Reasons Why Some Men Can't Grow Beards Even If Their Lives Depended On It


Since the days of yore, growing a beard has been a sign of masculinity, virility and wisdom.

By accentuating the jawline, beards help present a more formidable image, signifying ruggedness and strength. Or at least, some people apparently think they do. Unfortunately, for some beard-growers, it’s harder to grow out their chin sweater than for others, and the reason why some men can’t grow beards is pretty clear.

While self-described beardy lumbersexuals (not a real thing) have brought beards back into fashion in these last years of the 2010s, historically, a fuzzy chin has gone in and out of style. Different people may have different reasons to grow out their beards — President Abraham Lincoln, for example, famously grew his beard before running for president when a young supporter suggested it would win him votes. (Apparently, it worked.) But the reasons someone might not be able to grow a beard are a little more specific.

“The largest factor that determines beard growth is really genetics,” says Dr. Amy McMichael, a dermatologist at Wake Forest Baptist Health in Winston-Salem, North Carolina who works with conditions like alopecia and hirsutism. “Some men simply have genetics such that hair follicles are sparse or hair growth is slow,” she tells Elite Daily.


Basically, some people just can't grow beards, no matter how hard they try.

When it comes to hair growth, you might have heard a sparse beard blamed on a lack of testosterone, but in general, testosterone gets a little too much credit. “Testosterone does play a role in the signaling of hair growth, but the system does have limits,” says McMichael.

Dr. Kristen Irene Lo Sicco, a dermatologist with New York City’s NYU Langone Health and the associate director of the NYU Skin & Cancer Unit, explains a little further. “In regards to facial hair, testosterone stimulates its growth and estrogens slow it,” she tells Elite Daily. In general, adult cisgender men have an average range of testosterone depending on their age. But as The New York Times highlighted in 2012, people with thick beards may be more sensitive to testosterone than their baby-faced peers.

The most prominent effects of testosterone on beard growth, though, would probably be seen by trans men taking supplemental testosterone. “Transgender men see the effects of [external] testosterone,” which may be taken in several forms, per Lo Sicco. But there’s no guarantee you’ll be able to grow a beard either, as effects may vary from person to person. “Hair follicle sensitivity to androgens [including testosterone] varies with facial hair follicles enlarging first above the lips and on the chin,” she says.

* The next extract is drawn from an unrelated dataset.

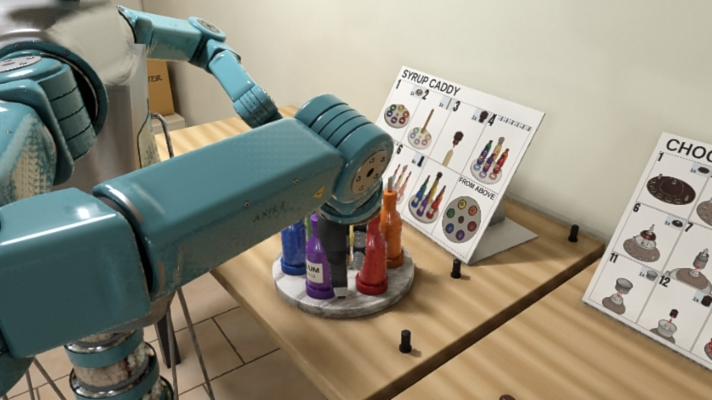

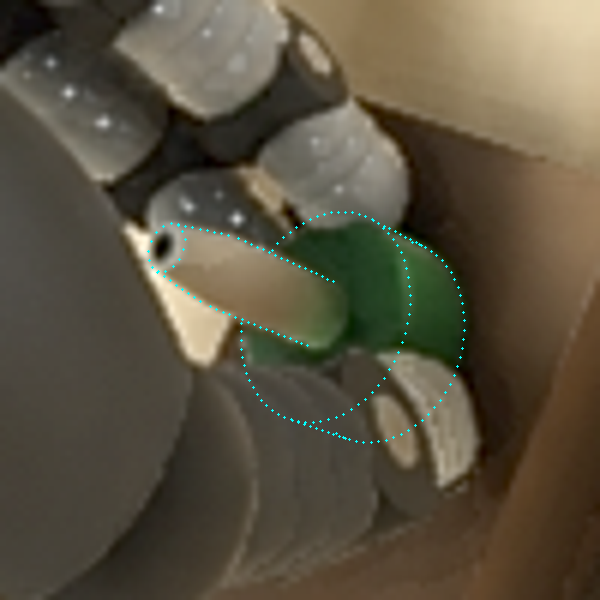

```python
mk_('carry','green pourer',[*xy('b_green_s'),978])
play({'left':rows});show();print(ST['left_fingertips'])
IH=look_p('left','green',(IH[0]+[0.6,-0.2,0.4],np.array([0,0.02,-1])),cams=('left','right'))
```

In general, McMichael calls low testosterone a “rare” cause of beardlessness. “Poor beard growth alone is rarely a signal of low testosterone,” she says. Moreover, if that is the cause, you’ll see a lot more signs. “Because testosterone has a role in many other process[es], it is likely that other symptoms would be noticed as well if it were low,” she notes.

In other words, the capacity to grow a beard has nothing to do with manliness, virility, or testosterone levels, and everything to do with genetics. So blame Mom and Dad if you can't.

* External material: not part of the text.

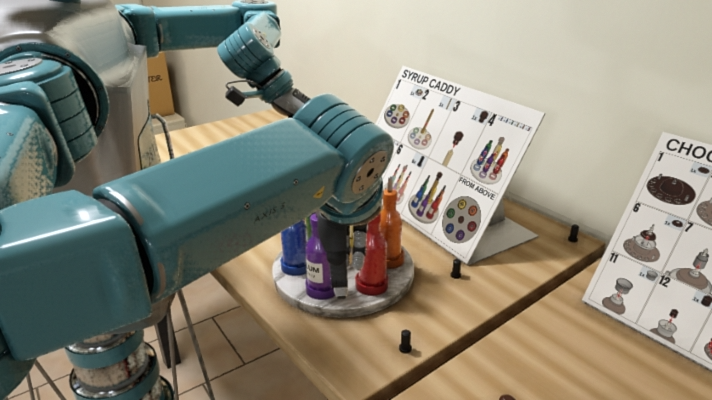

There are also a few conditions that could affect your beard growth. Both dermatologists bring up a condition called alopecia areata, an autoimmune form of hair loss characterized by patchy hair loss in an area that — importantly — previously had full hair growth. It most commonly presents as round and distinct patches of baldness, and can affect any part of your body that grows hair. There’s also the possibility of physical trauma to your beard area or even scarring from severe acne, which can affect the hair follicles in a beard. “If a certain disease process is causing hair loss, it is important to seek help from a dermatologist who can tailor a therapy regimen that's right for you,” advises Lo Sicco.

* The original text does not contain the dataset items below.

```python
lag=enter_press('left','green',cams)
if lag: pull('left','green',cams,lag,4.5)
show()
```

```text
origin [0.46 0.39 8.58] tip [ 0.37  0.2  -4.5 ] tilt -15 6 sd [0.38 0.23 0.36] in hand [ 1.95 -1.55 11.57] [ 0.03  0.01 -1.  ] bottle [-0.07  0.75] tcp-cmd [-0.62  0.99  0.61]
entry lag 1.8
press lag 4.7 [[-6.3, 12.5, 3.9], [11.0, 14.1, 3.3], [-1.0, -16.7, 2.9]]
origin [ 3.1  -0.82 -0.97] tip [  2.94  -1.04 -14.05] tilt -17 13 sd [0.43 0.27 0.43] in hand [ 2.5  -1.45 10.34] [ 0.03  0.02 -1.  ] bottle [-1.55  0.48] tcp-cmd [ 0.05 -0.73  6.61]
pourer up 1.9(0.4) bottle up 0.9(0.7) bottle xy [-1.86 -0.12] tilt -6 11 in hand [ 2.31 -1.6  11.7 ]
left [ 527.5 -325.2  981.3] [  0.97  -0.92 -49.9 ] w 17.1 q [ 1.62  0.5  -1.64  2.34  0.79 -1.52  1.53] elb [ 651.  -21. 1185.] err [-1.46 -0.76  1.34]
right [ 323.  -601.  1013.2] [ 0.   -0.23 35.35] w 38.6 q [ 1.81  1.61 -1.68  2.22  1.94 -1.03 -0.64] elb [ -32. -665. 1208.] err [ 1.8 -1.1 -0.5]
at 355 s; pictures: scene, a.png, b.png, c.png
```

Overall, though, not being able to grow a beard isn't a medical issue, and there's not much you can or should do about it. “The idea that someone can change the number of hair follicles or diameter and density of hair shafts is a myth,” says McMichael. Another myth? That shaving will help. “Shaving does not increase hair growth and this is a long held myth that should be dispelled.”

While some topical treatments are over the counter, a lot of the more “potent” treatments, like steroid injections, are done in a doctor’s care, Lo Sicco notes. But there is one very important thing you can do — take care of yourself. “We should care for beards with the same delicacy that we do our scalp hair,” says Lo Sicco. She recommends shampooing and conditioning your beard (with extra attention to curly hair, which is more prone to breakage). McMichael says to make sure you’re using a good, sharp razor when you do shave to prevent skin irritation.

So if you're currently surrounded by thick-bearded hipsters and feeling a little left out, be comforted in knowing you'll at least have nice, soft — if hairless — skin. Regardless, it's what's on the inside that really counts, right?